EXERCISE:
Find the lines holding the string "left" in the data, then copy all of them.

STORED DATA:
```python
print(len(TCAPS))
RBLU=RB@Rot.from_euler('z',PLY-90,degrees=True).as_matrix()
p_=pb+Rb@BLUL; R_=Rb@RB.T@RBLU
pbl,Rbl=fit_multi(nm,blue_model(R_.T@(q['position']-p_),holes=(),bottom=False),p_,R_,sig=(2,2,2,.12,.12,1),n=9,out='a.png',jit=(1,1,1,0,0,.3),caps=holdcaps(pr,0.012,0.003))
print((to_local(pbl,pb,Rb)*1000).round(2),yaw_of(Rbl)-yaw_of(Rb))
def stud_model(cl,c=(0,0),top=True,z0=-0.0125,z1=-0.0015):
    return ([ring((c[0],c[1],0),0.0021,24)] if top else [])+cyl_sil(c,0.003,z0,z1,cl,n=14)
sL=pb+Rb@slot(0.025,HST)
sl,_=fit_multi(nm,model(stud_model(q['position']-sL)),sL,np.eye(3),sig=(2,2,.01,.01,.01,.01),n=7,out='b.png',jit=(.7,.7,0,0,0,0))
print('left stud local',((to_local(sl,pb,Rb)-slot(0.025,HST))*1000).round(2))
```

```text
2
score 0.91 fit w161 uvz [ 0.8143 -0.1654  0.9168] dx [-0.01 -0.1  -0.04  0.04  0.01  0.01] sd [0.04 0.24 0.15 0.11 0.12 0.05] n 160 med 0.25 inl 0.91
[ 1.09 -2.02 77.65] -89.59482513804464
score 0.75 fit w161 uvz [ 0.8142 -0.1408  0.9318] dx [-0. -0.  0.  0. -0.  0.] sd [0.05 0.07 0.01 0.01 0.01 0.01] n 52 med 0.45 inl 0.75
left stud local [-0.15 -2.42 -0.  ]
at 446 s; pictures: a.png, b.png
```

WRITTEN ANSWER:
print('left stud local',((to_local(sl,pb,Rb)-slot(0.025,HST))*1000).round(2))
left stud local [-0.15 -2.42 -0.  ]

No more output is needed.